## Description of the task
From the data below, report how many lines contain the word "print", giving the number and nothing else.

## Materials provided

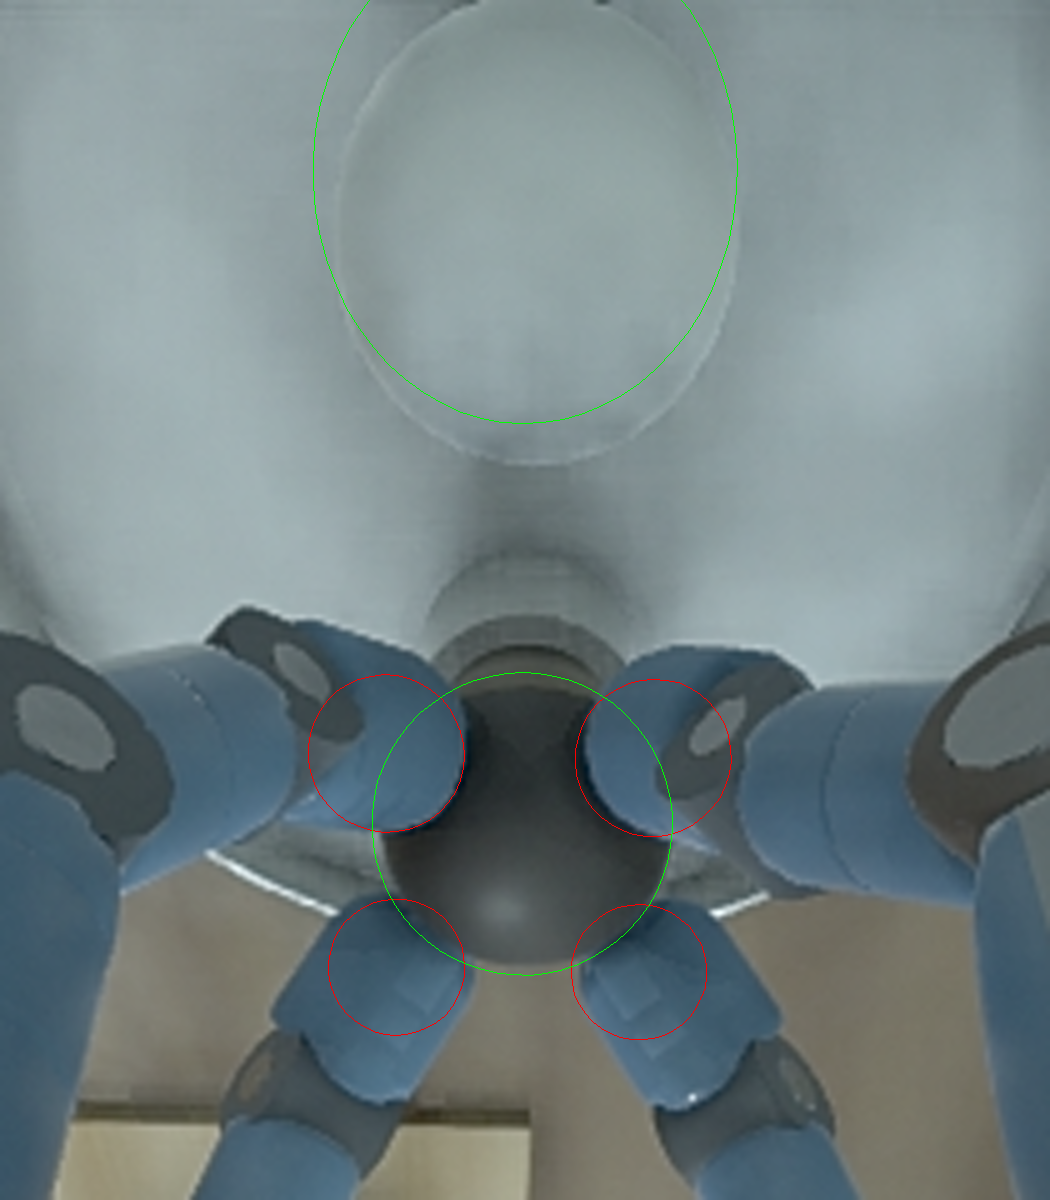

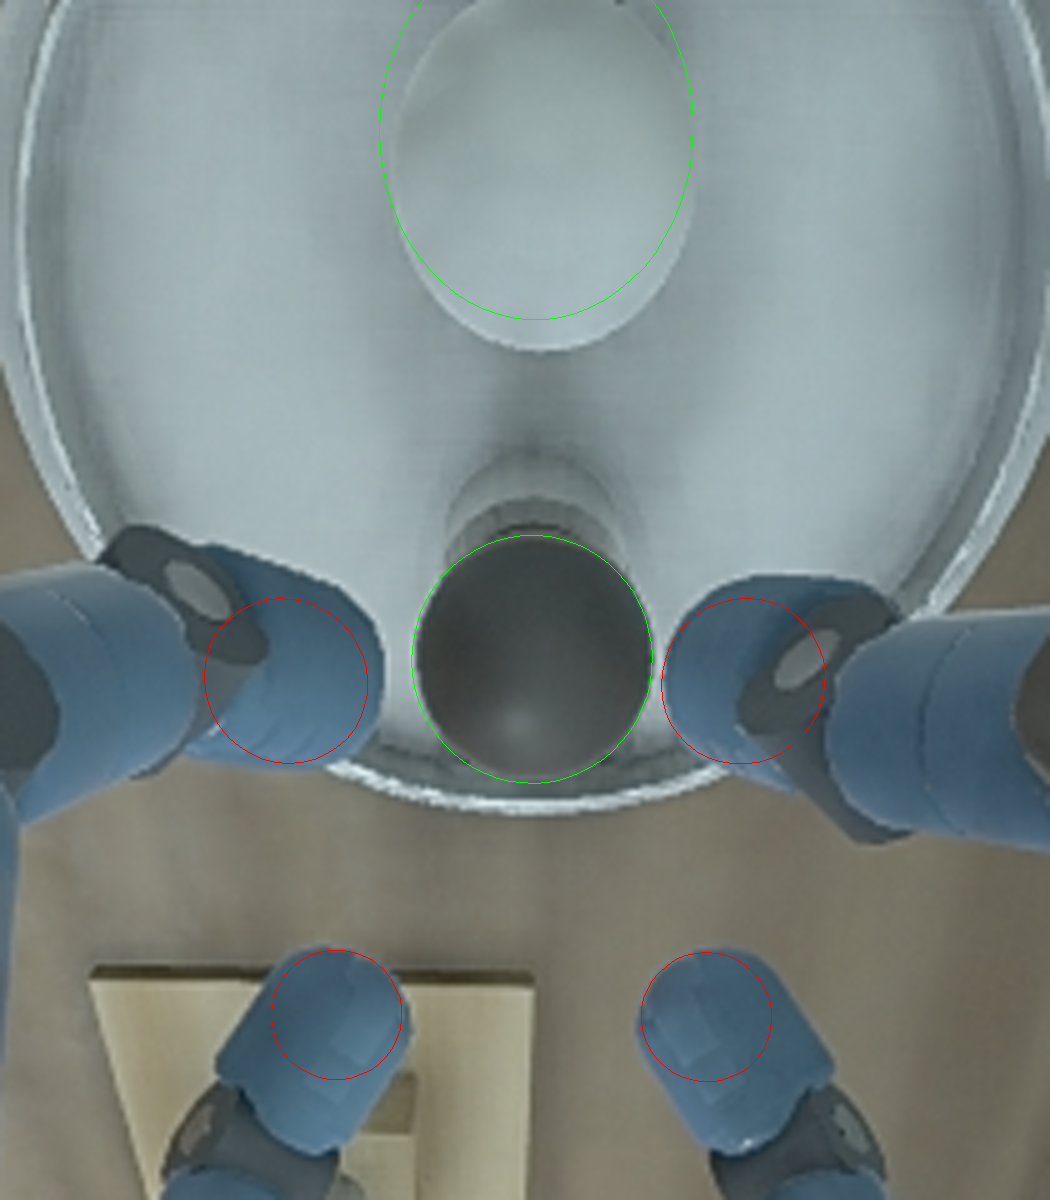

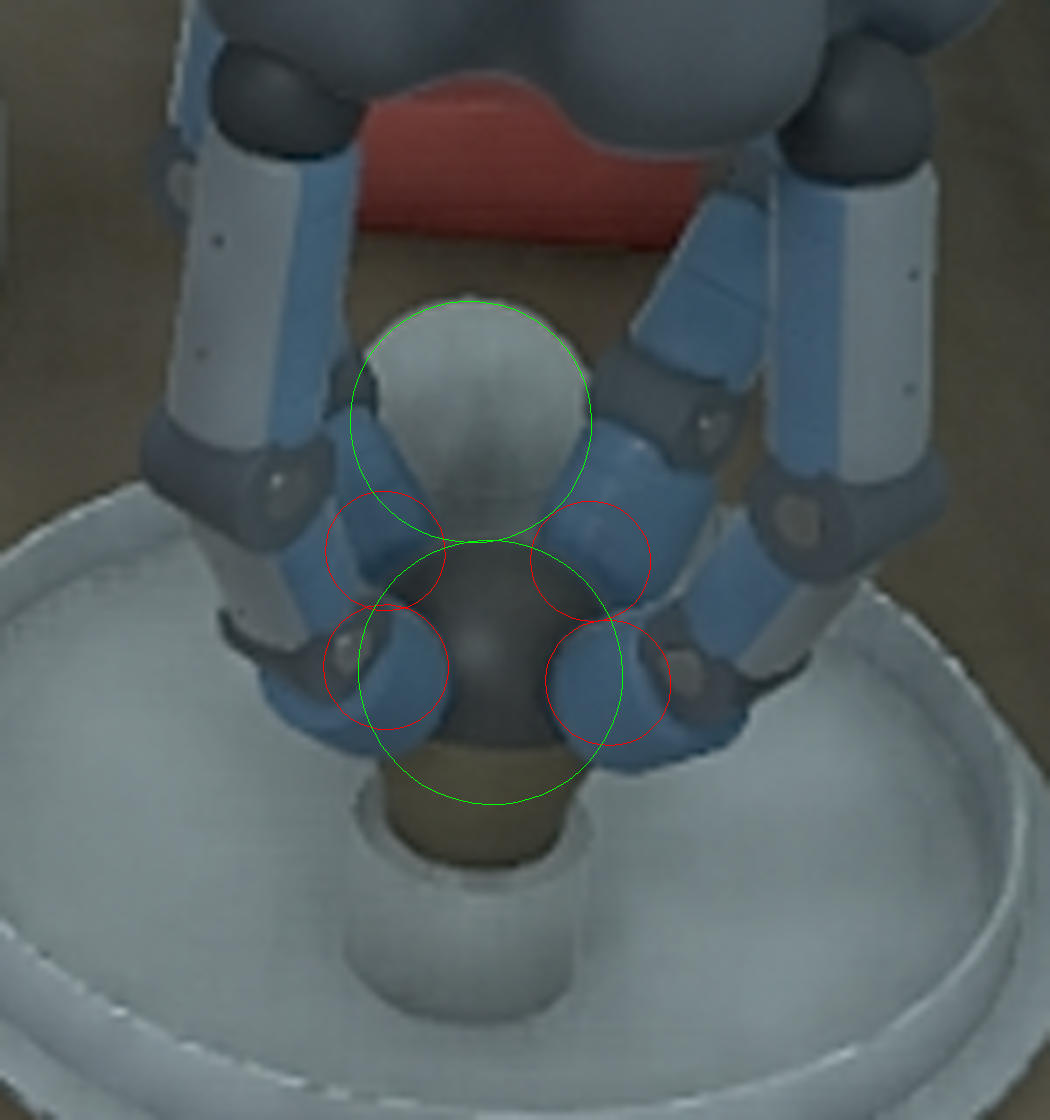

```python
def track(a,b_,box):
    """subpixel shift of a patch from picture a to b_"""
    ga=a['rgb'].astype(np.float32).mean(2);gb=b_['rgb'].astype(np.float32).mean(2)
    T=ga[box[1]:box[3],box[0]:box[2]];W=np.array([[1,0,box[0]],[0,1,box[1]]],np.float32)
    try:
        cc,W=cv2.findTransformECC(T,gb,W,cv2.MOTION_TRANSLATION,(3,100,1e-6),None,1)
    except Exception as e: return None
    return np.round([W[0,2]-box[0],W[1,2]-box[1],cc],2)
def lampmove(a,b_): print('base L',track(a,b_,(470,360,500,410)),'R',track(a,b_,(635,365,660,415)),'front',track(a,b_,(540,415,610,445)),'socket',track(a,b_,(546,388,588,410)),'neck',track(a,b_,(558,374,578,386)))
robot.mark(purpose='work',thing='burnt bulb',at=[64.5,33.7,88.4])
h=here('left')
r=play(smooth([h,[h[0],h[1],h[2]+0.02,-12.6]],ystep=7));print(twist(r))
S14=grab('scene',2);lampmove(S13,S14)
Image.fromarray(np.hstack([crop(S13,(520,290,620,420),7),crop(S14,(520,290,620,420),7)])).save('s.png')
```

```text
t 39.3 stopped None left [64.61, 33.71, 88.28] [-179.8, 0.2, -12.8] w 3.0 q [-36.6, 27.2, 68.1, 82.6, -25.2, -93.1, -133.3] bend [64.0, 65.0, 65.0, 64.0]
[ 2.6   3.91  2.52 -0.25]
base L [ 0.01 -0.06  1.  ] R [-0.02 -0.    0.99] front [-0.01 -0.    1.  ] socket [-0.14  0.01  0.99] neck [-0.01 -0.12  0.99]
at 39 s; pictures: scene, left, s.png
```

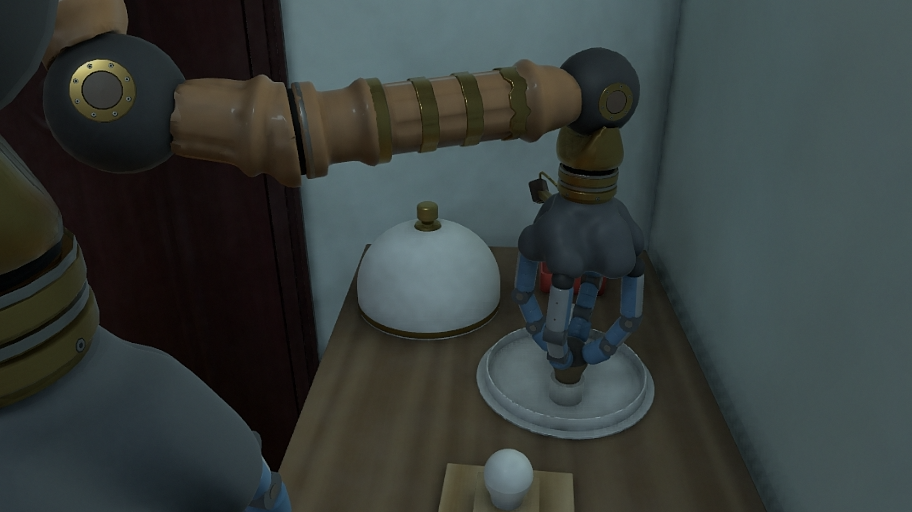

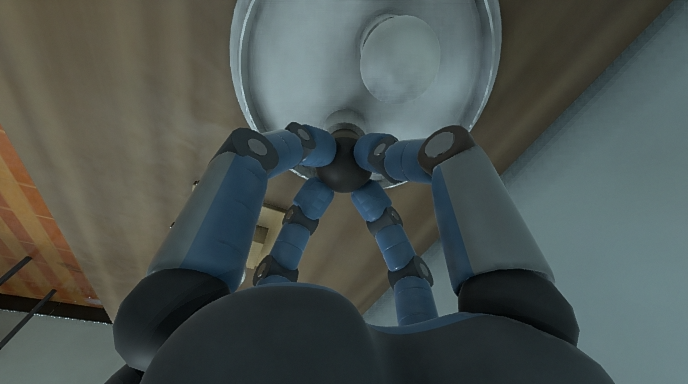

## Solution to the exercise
2